I need to compute the commutator subgroup of Unitriangular matrix $UT_{3}(p)$.
My attempt:-
Since $UT_{3}(p) / Z(UT_{3}(p)) \simeq C_{p^2}$ and we know that the commutator subgroup is the smallest normal subgroup with abelian quotient hence the commutator subgroup should be $Z(UT_{3}(p))$.
This can be done more generally. For simplicity, we denote by $E_{12}$ the element
$$ \begin{bmatrix} 1 & 1 & & & \\ & 1 & & & \\ & & 1& & \\ & & & \ddots & \\ & & & & 1\\ \end{bmatrix} $$ here the other entries are $0$. In general, then let $E_{ij}$ denote the matrix obtained by inserting $1$ in the $(i,j)$-th place of the identity matrix, and with $i<j$ (so insertion is in upper part).
These matrices $E_{12}, E_{13}, \cdots, E_{1n}, E_{23},\cdots , E_{2n}, \cdots$ satisfy the following commutator relation $$[E_{ij}, E_{jk}]= E_{ik} \mbox{ and } [E_{ij}, E_{kl}]=1 \mbox{ for $j\neq k$}.$$ (see Alperin-Bell, Groups and Representations, Chapter on General Linear Groups)
Thus,we have $[E_{12}, E_{23}]=E_{13}$, $[E_{12}, E_{24}]=E_{14}$, and so on.
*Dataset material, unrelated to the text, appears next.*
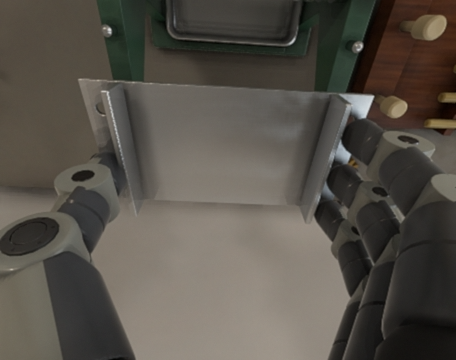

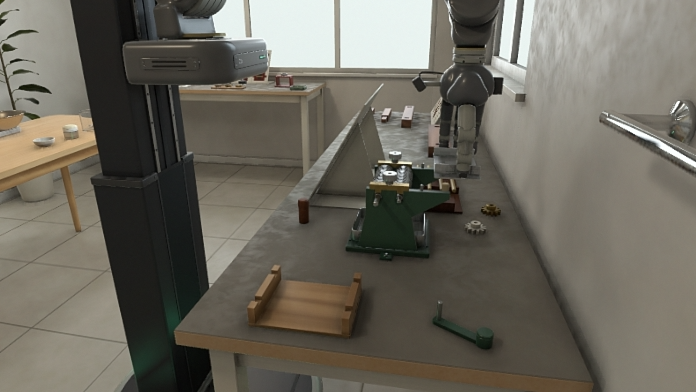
You may try to write for size-$4$ matrices. Then we see that the elements $$ \begin{bmatrix} 1 & 0& 1 & \\ & 1 & 0 & \\ & & 1 & 0\\ & & & 1 \end{bmatrix}, \begin{bmatrix} 1 & 0 & &1 \\ & 1 & 0 & \\ & & 1 & 0 \\ & & & 1 \end{bmatrix}, \begin{bmatrix} 1 & 0 & & \\ & 1 &0 & 1\\ & & 1 &0 \\ & & & 1 \end{bmatrix},$$ are inside the commutator subgroup, and they span the subgroup $$ N=\begin{Bmatrix} \begin{bmatrix} 1 & 0 & * & * \\ & 1 &0 & *\\ & & 1 &0 \\ & & & 1 \end{bmatrix}\colon * \in Z_p.\end{Bmatrix}.$$ Moreover $U(4,p)/N$ is abelian, where $N$ is generated by some commutators, by the property of commutator subgroup you mentioned, it follows $N$ is the comutator subgroup.